Mariendistel gegen Fettleber

Ist Mariendistelextrakt mit dem Wirkstoff Silymarin eine wirksame Behandlung für die nicht-alkoholische Fettleber?

Wissenschaftliche Belege fehlen. In einigen kleinen Studien wurde untersucht, ob Mariendistelextrakt die Leberwerte bei nicht-alkoholischer Fettleber verbessern kann. Diese Studien haben jedoch grobe Mängel und sind wenig aussagekräftig. Zudem fielen die beobachteten Verbesserungen so gering aus, dass ein Nutzen für die Gesundheit fraglich erscheint.

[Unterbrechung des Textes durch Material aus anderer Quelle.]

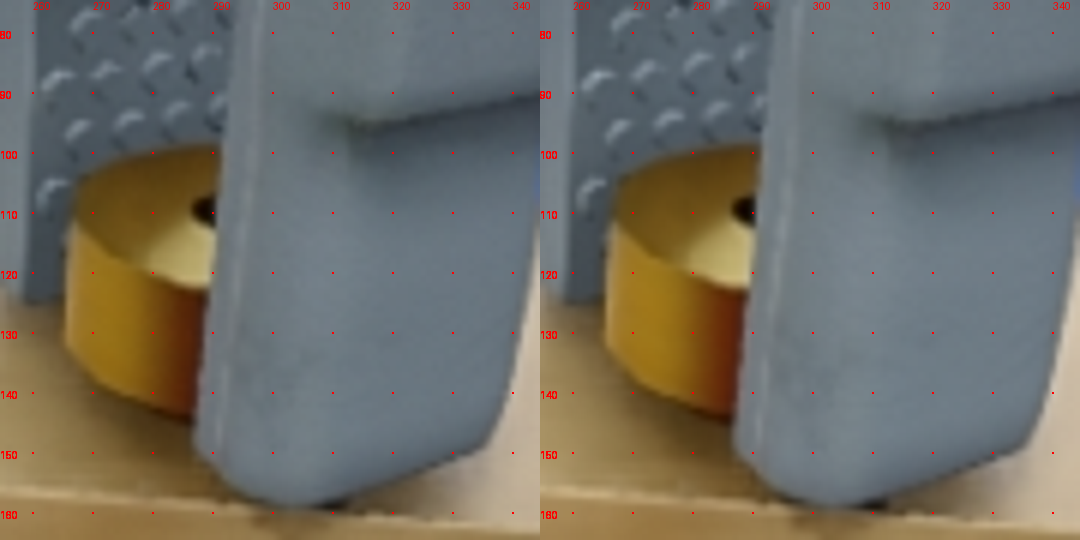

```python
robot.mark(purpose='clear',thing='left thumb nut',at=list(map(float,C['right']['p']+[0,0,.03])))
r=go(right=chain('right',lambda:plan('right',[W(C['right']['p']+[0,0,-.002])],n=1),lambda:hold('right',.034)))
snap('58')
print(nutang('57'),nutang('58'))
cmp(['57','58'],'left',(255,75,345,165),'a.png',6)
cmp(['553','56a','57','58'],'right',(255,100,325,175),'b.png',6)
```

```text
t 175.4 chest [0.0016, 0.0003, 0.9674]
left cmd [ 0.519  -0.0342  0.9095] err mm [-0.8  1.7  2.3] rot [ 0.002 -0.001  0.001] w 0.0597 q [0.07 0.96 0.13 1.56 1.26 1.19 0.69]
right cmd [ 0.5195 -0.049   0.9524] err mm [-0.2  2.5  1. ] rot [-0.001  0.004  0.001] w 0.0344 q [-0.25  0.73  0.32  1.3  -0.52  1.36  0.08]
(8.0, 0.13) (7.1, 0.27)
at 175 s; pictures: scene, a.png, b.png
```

Nicht-alkoholischen Fettleber

Bei einer Fettleber enthält das Lebergewebe zu viel Fett. Sie verursacht keine Schmerzen und wird häufig nur durch Zufall diagnostiziert. Die wesentlichen Risikofaktoren sind Übergewicht und Erkrankungen, die damit im Zusammenhang stehen, wie Typ-2-Diabetes oder erhöhte Blutfette (Triglyceride). Man spricht deshalb von einer nicht-alkoholischen Fettleber. Schätzungen zufolge ist in westlichen Industrienationen etwa jede vierte erwachsene Person betroffen.

Die Leber arbeitet trotz der Fetteinlagerungen zunächst noch normal. Allerdings besteht die Gefahr, dass sich das Organ entzündet. Das passiert bei etwa 10 bis 30 Prozent der Betroffenen.

Bei einem Drittel dieser Personen mit Fettleber-Entzündung werden vermehrt Bindegewebsfasern in die Leber eingebaut - sie vernarbt. Dies ist die Vorstufe einer Zirrhose, bei der die Leber schließlich so vernarbt ist, dass sie ihre Funktion nicht mehr übernehmen kann. Im Gegensatz zur Fettleber ist eine Leberzirrhose nicht mehr heilbar.

Keine aussagekräftigen Studienergebnisse

Als Mittel gegen Fettleber sind Mariendistelpräparate im Handel. Die Wissenschafter:innen unseres Kooperationspartners medizin-transparent.at haben sich auf die Suche nach aussagekräftigen Studien gemacht, die eine Wirksamkeit von Mariendistel belegen können - leider ohne Erfolg.

Zwar wurde das in mehreren Studien untersucht, doch die Studien hatten grobe Mängel und nur sehr wenige Teilnehmende. Außerdem fielen die Verbesserungen der Leberwerte (AST und ALT) in den Studien nur sehr gering aus. Ob dies ausreicht, um das Fortschreiten der Erkrankung aufhalten zu können, ist unklar. Aussagekräftige Ergebnisse aus Studien, die Gewebeproben (Leberbiopsien) untersucht haben, fehlen dazu.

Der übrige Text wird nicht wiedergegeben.